- Interactive map of Mausoleum of Devona Buva
- 41°00′29″N 71°47′16″E﻿ / ﻿41.00797°N 71.78767°E
- Location: Fayziobod village, Uychi District, Namangan Region, Uzbekistan
- Nearest city: Namangan

History
- Built: around 1725-1750
- Built for: Mausoleum

= Mausoleum of Devona Buva =

Historic site in Namangan Region, Uzbekistan

Devona Buva Mausoleum (Devona buva maqbarasi) is an architectural monument located in the village of Fayziobod, Uychi District, Namangan Region, Uzbekistan. The mausoleum was built in the 18th century.

==History==
Devona Buva Mausoleum was built between 1725 and 1750. The mausoleum is constructed on the grave of a man known as Abdurakhman Khodji, who was born in Tashkent and lived in the village of Fayziobod. He was one of the few literate individuals in the area, teaching children to read and write, practicing medicine, and possessing knowledge of herbs and remedies. Locally, he became known as "Devona-Buva" (translated from Uzbek as "mad grandfather") because when he arrived in the village, he was dressed in rags. He traveled across Central Asia and, in the present-day Papa district, encountered a wandering dervish. They continued their journey together, and at a full-flowing canal, his companion fell into the water, getting completely soaked. Devona Buva insisted that the dervish wear his clothes, and in return, he took the dervish's rags.
During the Soviet era, the chairman of the local collective farm built administrative buildings and other structures to obscure the mausoleum. Consequently, the mausoleum has been well-preserved until today and did not suffer during the Soviet period. In 1979, the residents, initiated by the school teacher Ziyoviddin Khodjaev, carried out cosmetic restoration of the mausoleum.

In 2020, restoration work was undertaken on the mausoleum, but it was poorly and incompetently executed.

==Architecture==
The mausoleum has a square shape with dimensions of 18.8 × 18.8 m. It is surrounded by a thick wall. The complex consists of a main hall, a burial place, and a portal.

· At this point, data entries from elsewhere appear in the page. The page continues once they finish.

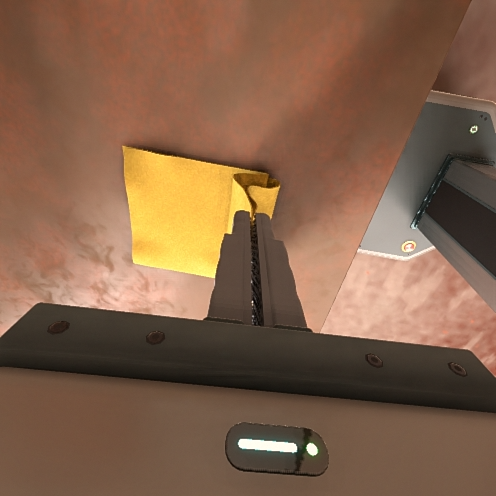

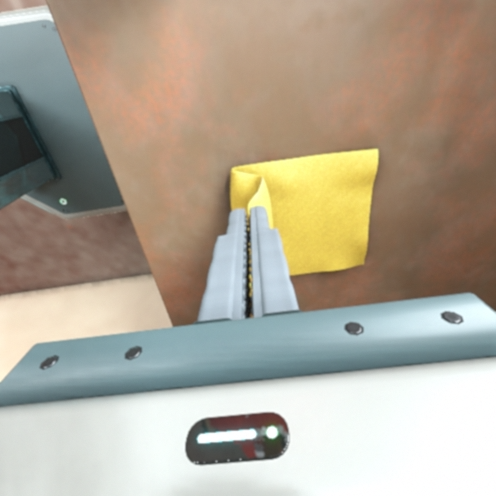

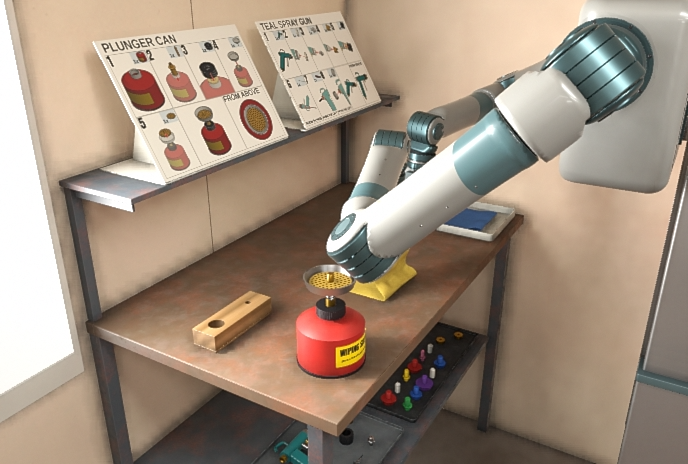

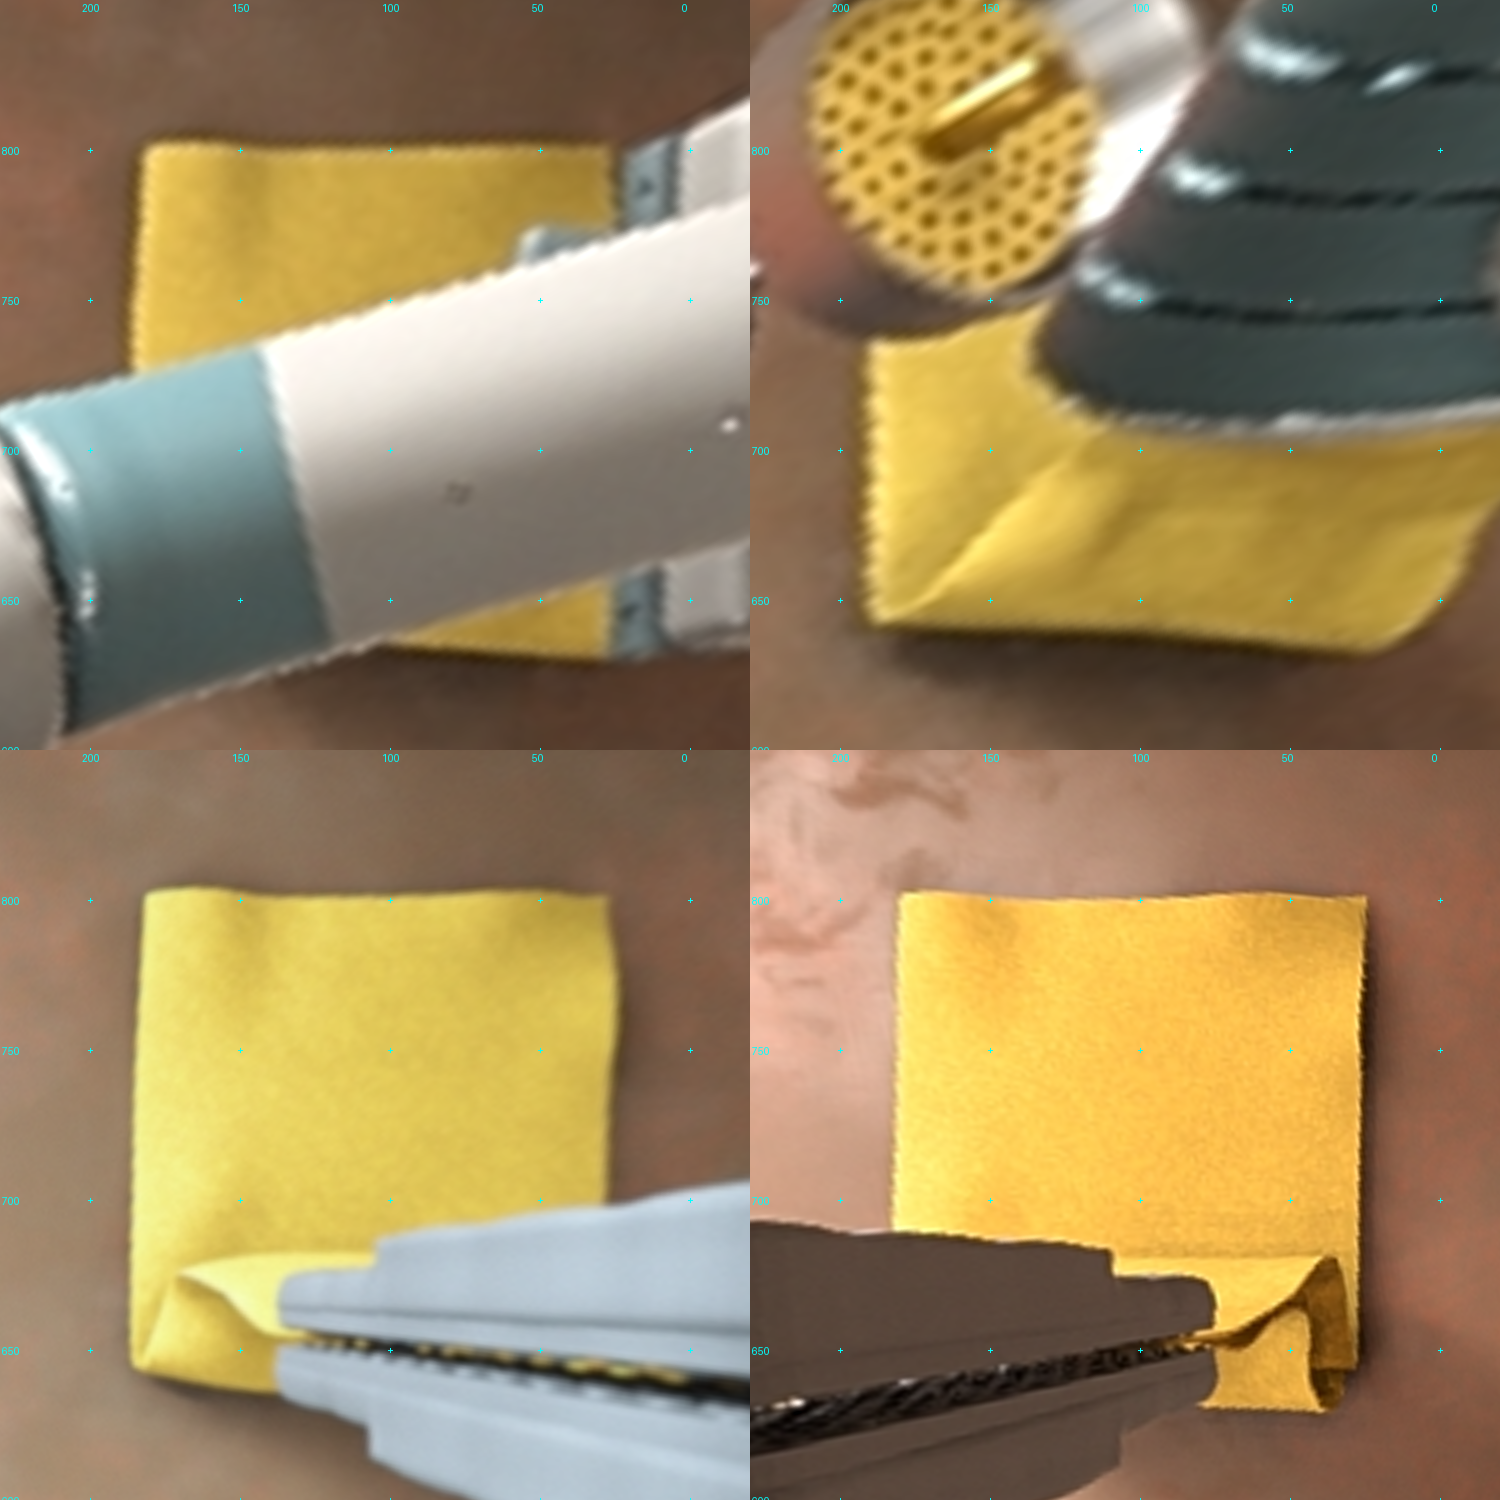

Platforms are located on both sides of the entrance. The mausoleum has a pointed dome measuring 10.6 × 7.6 m. The complex is constructed from fired bricks. The dome of the sanctuary is placed on a star-shaped base. The interior of the building is adorned several times with floral patterns in plaster. The thematic representations include plants (willow branches, flower bouquets) and epigraphy, requiring special study. Light enters the main hall through openings in the base. The interior is plastered, and the wooden door is decorated with intricate carvings.